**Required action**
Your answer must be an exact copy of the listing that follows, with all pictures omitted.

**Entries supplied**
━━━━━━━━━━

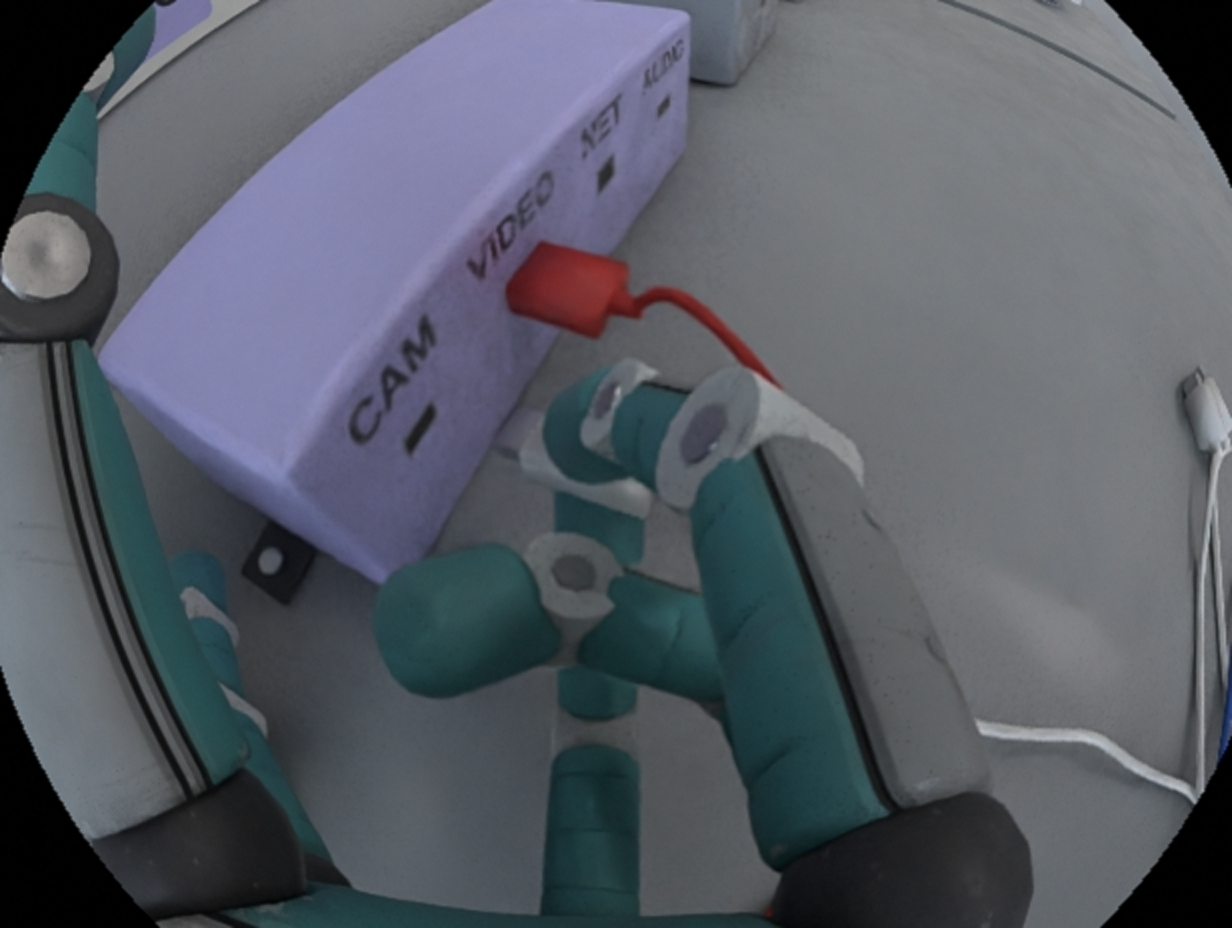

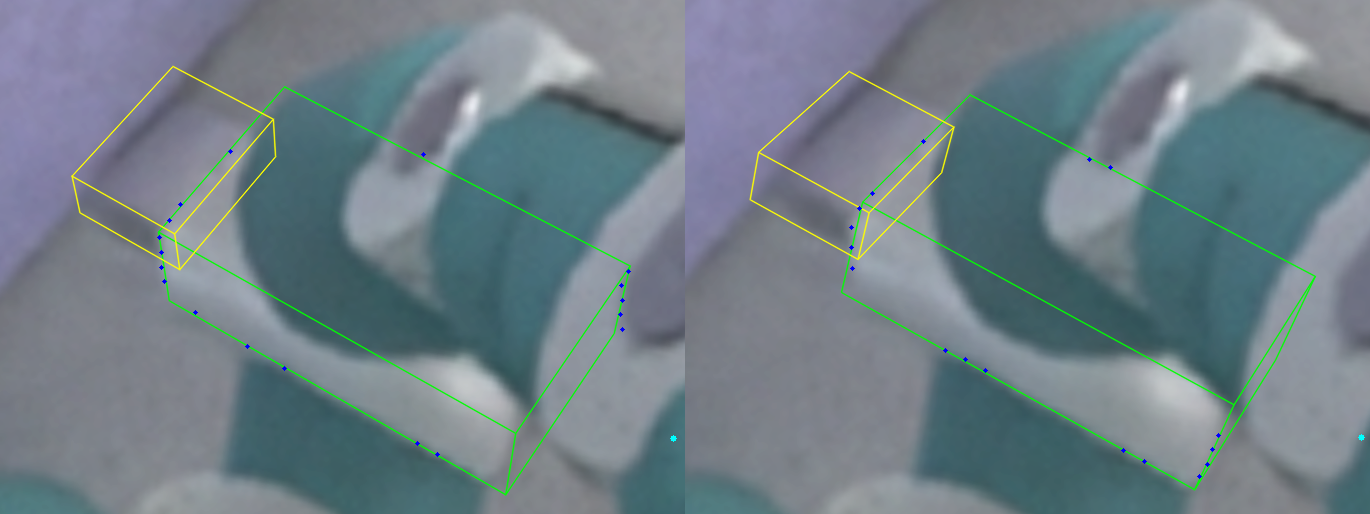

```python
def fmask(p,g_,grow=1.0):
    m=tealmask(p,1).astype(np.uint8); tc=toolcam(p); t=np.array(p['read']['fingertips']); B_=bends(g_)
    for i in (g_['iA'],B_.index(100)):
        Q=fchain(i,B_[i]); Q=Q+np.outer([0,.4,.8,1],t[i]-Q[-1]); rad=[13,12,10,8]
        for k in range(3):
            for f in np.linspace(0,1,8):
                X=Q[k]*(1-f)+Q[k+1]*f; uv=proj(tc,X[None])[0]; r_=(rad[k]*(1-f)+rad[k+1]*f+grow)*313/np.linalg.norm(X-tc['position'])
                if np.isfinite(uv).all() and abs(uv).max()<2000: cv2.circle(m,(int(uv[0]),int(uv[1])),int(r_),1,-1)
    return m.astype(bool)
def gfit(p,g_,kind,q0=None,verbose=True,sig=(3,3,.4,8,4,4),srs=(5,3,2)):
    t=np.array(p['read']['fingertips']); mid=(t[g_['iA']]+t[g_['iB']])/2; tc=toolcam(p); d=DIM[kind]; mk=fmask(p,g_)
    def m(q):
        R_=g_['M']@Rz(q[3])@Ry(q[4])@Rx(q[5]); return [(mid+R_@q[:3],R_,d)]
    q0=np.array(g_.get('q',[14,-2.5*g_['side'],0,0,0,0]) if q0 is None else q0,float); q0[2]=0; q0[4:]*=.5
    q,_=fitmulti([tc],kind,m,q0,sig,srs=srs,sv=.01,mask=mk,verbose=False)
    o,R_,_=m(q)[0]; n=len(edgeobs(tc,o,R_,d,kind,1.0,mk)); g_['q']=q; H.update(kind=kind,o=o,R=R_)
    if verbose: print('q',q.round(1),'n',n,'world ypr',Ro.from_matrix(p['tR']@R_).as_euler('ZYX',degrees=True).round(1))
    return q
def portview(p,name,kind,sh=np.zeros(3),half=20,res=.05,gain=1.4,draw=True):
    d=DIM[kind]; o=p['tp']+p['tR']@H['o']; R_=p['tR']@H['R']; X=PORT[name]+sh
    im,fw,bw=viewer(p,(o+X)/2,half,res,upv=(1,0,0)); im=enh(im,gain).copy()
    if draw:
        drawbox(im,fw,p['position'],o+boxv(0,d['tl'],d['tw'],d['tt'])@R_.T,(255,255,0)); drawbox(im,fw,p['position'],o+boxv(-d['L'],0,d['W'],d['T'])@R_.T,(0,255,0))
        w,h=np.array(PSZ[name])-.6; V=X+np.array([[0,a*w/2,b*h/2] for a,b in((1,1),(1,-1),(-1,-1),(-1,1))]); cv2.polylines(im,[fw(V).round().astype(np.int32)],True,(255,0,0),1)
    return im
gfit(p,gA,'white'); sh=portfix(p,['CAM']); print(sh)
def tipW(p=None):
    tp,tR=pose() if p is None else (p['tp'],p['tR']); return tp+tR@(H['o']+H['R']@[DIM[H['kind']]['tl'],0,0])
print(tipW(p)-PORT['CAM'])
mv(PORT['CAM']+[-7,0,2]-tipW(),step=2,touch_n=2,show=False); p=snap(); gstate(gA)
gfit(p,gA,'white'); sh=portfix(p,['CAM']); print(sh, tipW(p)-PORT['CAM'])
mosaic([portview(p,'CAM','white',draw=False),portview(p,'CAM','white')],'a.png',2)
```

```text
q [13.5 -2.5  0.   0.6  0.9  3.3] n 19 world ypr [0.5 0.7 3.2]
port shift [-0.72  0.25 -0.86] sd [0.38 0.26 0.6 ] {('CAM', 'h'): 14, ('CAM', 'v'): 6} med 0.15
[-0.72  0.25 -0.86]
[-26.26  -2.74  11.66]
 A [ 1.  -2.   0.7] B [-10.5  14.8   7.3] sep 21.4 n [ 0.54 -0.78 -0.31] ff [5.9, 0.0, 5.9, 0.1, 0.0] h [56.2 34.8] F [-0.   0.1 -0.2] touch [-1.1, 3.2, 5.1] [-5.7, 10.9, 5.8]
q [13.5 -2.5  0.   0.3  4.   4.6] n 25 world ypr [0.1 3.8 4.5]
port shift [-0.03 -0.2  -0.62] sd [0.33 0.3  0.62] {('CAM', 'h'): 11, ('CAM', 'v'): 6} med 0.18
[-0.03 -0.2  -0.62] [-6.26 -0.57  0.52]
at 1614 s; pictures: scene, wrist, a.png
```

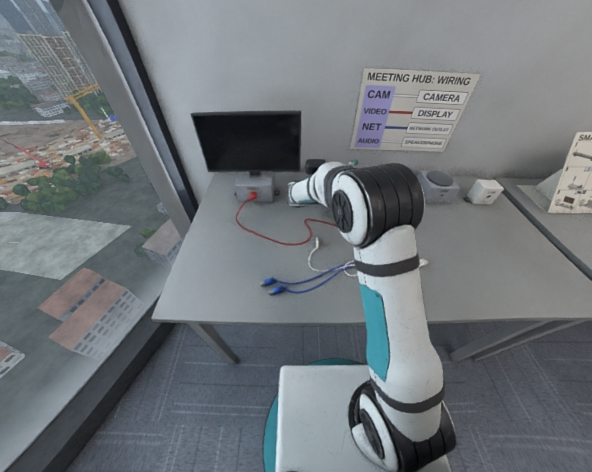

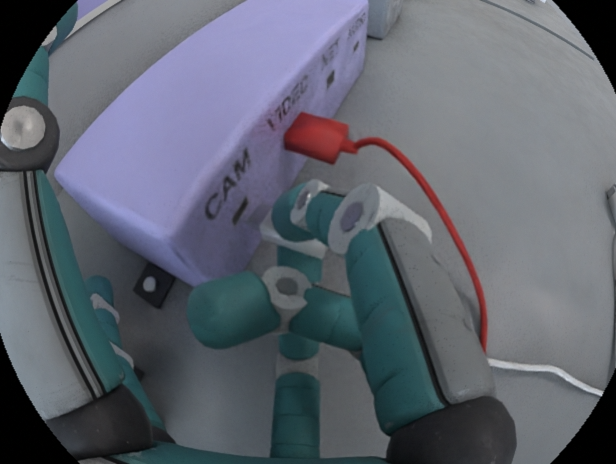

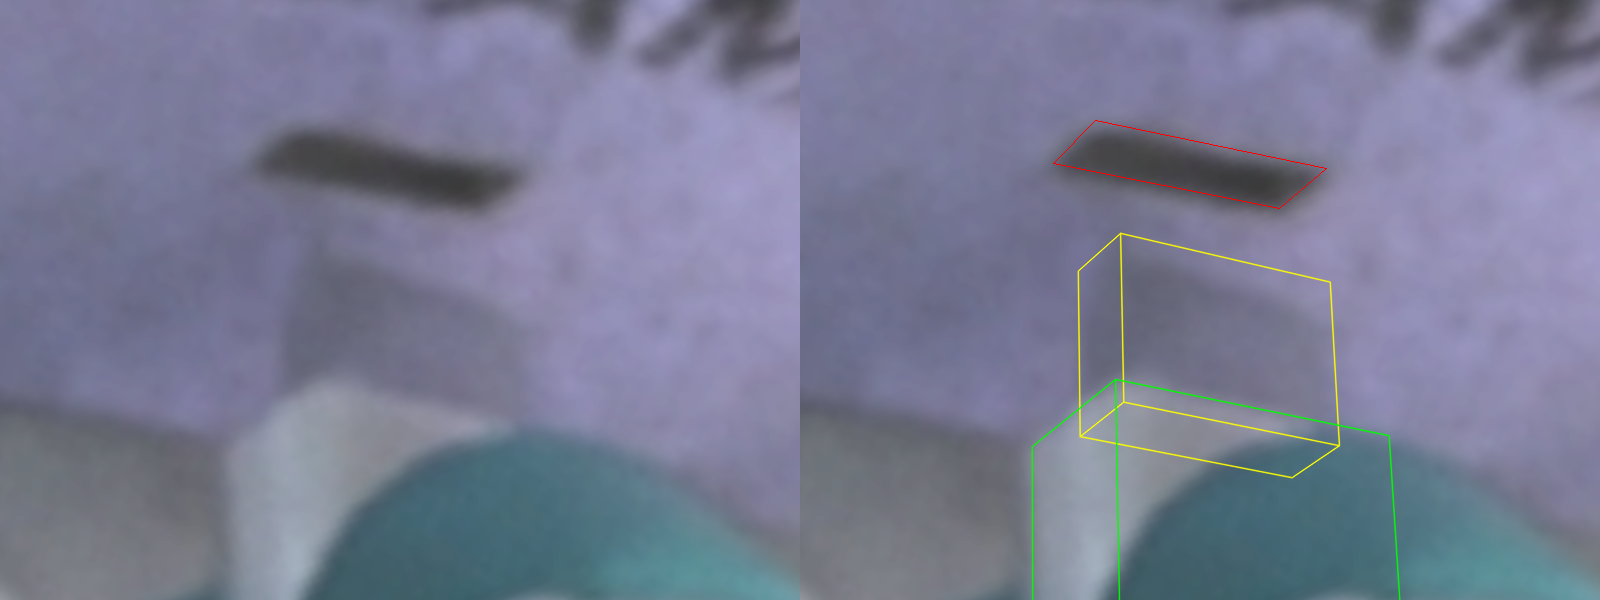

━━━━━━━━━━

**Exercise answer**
```python
def fmask(p,g_,grow=1.0):
    m=tealmask(p,1).astype(np.uint8); tc=toolcam(p); t=np.array(p['read']['fingertips']); B_=bends(g_)
    for i in (g_['iA'],B_.index(100)):
        Q=fchain(i,B_[i]); Q=Q+np.outer([0,.4,.8,1],t[i]-Q[-1]); rad=[13,12,10,8]
        for k in range(3):
            for f in np.linspace(0,1,8):
                X=Q[k]*(1-f)+Q[k+1]*f; uv=proj(tc,X[None])[0]; r_=(rad[k]*(1-f)+rad[k+1]*f+grow)*313/np.linalg.norm(X-tc['position'])
                if np.isfinite(uv).all() and abs(uv).max()<2000: cv2.circle(m,(int(uv[0]),int(uv[1])),int(r_),1,-1)
    return m.astype(bool)
def gfit(p,g_,kind,q0=None,verbose=True,sig=(3,3,.4,8,4,4),srs=(5,3,2)):
    t=np.array(p['read']['fingertips']); mid=(t[g_['iA']]+t[g_['iB']])/2; tc=toolcam(p); d=DIM[kind]; mk=fmask(p,g_)
    def m(q):
        R_=g_['M']@Rz(q[3])@Ry(q[4])@Rx(q[5]); return [(mid+R_@q[:3],R_,d)]
    q0=np.array(g_.get('q',[14,-2.5*g_['side'],0,0,0,0]) if q0 is None else q0,float); q0[2]=0; q0[4:]*=.5
    q,_=fitmulti([tc],kind,m,q0,sig,srs=srs,sv=.01,mask=mk,verbose=False)
    o,R_,_=m(q)[0]; n=len(edgeobs(tc,o,R_,d,kind,1.0,mk)); g_['q']=q; H.update(kind=kind,o=o,R=R_)
    if verbose: print('q',q.round(1),'n',n,'world ypr',Ro.from_matrix(p['tR']@R_).as_euler('ZYX',degrees=True).round(1))
    return q
def portview(p,name,kind,sh=np.zeros(3),half=20,res=.05,gain=1.4,draw=True):
    d=DIM[kind]; o=p['tp']+p['tR']@H['o']; R_=p['tR']@H['R']; X=PORT[name]+sh
    im,fw,bw=viewer(p,(o+X)/2,half,res,upv=(1,0,0)); im=enh(im,gain).copy()
    if draw:
        drawbox(im,fw,p['position'],o+boxv(0,d['tl'],d['tw'],d['tt'])@R_.T,(255,255,0)); drawbox(im,fw,p['position'],o+boxv(-d['L'],0,d['W'],d['T'])@R_.T,(0,255,0))
        w,h=np.array(PSZ[name])-.6; V=X+np.array([[0,a*w/2,b*h/2] for a,b in((1,1),(1,-1),(-1,-1),(-1,1))]); cv2.polylines(im,[fw(V).round().astype(np.int32)],True,(255,0,0),1)
    return im
gfit(p,gA,'white'); sh=portfix(p,['CAM']); print(sh)
def tipW(p=None):
    tp,tR=pose() if p is None else (p['tp'],p['tR']); return tp+tR@(H['o']+H['R']@[DIM[H['kind']]['tl'],0,0])
print(tipW(p)-PORT['CAM'])
mv(PORT['CAM']+[-7,0,2]-tipW(),step=2,touch_n=2,show=False); p=snap(); gstate(gA)
gfit(p,gA,'white'); sh=portfix(p,['CAM']); print(sh, tipW(p)-PORT['CAM'])
mosaic([portview(p,'CAM','white',draw=False),portview(p,'CAM','white')],'a.png',2)
```

```text
q [13.5 -2.5  0.   0.6  0.9  3.3] n 19 world ypr [0.5 0.7 3.2]
port shift [-0.72  0.25 -0.86] sd [0.38 0.26 0.6 ] {('CAM', 'h'): 14, ('CAM', 'v'): 6} med 0.15
[-0.72  0.25 -0.86]
[-26.26  -2.74  11.66]
 A [ 1.  -2.   0.7] B [-10.5  14.8   7.3] sep 21.4 n [ 0.54 -0.78 -0.31] ff [5.9, 0.0, 5.9, 0.1, 0.0] h [56.2 34.8] F [-0.   0.1 -0.2] touch [-1.1, 3.2, 5.1] [-5.7, 10.9, 5.8]
q [13.5 -2.5  0.   0.3  4.   4.6] n 25 world ypr [0.1 3.8 4.5]
port shift [-0.03 -0.2  -0.62] sd [0.33 0.3  0.62] {('CAM', 'h'): 11, ('CAM', 'v'): 6} med 0.18
[-0.03 -0.2  -0.62] [-6.26 -0.57  0.52]
at 1614 s; pictures: scene, wrist, a.png
```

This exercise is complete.